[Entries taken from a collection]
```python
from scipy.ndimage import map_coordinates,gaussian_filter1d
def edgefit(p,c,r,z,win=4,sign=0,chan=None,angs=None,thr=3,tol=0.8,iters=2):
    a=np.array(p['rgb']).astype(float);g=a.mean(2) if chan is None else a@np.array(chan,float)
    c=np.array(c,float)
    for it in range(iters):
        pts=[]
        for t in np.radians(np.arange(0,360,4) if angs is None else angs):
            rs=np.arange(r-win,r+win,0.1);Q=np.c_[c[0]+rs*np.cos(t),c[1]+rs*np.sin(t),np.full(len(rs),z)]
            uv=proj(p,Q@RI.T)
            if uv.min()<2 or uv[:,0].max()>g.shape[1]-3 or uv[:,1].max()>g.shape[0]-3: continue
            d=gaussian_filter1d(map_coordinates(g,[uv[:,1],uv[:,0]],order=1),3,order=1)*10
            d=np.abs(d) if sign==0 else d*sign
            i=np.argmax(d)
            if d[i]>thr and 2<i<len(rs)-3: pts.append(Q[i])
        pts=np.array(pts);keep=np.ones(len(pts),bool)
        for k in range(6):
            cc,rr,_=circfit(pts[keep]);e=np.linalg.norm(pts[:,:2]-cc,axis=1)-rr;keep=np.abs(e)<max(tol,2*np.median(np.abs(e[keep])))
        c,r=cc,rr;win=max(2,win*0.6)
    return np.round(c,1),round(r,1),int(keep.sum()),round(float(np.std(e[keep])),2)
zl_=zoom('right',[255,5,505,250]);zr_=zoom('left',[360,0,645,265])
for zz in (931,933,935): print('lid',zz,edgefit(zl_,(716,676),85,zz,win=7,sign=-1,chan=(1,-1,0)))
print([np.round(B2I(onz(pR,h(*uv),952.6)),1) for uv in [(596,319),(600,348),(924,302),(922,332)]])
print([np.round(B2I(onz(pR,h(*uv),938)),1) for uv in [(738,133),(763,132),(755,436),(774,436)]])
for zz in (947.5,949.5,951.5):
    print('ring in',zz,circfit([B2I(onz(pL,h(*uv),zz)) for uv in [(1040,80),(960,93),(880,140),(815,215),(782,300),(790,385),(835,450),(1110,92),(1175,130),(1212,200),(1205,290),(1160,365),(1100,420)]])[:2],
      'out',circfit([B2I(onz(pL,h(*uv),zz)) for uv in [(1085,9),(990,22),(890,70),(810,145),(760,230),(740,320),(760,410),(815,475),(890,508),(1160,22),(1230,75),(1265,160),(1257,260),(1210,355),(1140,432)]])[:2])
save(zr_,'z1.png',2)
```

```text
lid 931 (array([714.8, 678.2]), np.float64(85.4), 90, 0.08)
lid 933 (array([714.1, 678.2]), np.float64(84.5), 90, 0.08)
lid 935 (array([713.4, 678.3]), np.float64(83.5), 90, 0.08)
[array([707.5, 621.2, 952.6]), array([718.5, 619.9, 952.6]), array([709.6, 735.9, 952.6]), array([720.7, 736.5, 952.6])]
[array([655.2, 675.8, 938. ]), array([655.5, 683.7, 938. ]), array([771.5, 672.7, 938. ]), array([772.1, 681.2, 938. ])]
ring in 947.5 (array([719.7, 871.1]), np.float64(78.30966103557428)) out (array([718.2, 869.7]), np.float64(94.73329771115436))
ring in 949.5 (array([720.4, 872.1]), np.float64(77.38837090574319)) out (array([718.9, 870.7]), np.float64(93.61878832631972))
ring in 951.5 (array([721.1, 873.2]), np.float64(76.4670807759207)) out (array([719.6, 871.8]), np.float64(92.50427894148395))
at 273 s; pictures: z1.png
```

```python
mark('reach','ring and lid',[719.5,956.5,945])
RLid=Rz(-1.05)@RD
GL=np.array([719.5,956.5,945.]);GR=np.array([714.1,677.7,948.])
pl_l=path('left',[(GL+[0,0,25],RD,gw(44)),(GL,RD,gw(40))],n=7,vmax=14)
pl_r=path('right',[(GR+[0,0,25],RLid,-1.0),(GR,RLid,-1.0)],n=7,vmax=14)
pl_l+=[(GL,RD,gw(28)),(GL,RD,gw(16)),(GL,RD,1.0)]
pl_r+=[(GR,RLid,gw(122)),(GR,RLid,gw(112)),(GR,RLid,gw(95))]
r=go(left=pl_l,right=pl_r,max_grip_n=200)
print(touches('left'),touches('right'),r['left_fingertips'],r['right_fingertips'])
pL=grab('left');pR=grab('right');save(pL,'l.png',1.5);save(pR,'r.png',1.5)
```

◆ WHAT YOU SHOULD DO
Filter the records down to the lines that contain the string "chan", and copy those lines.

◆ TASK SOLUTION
def edgefit(p,c,r,z,win=4,sign=0,chan=None,angs=None,thr=3,tol=0.8,iters=2):
    a=np.array(p['rgb']).astype(float);g=a.mean(2) if chan is None else a@np.array(chan,float)
for zz in (931,933,935): print('lid',zz,edgefit(zl_,(716,676),85,zz,win=7,sign=-1,chan=(1,-1,0)))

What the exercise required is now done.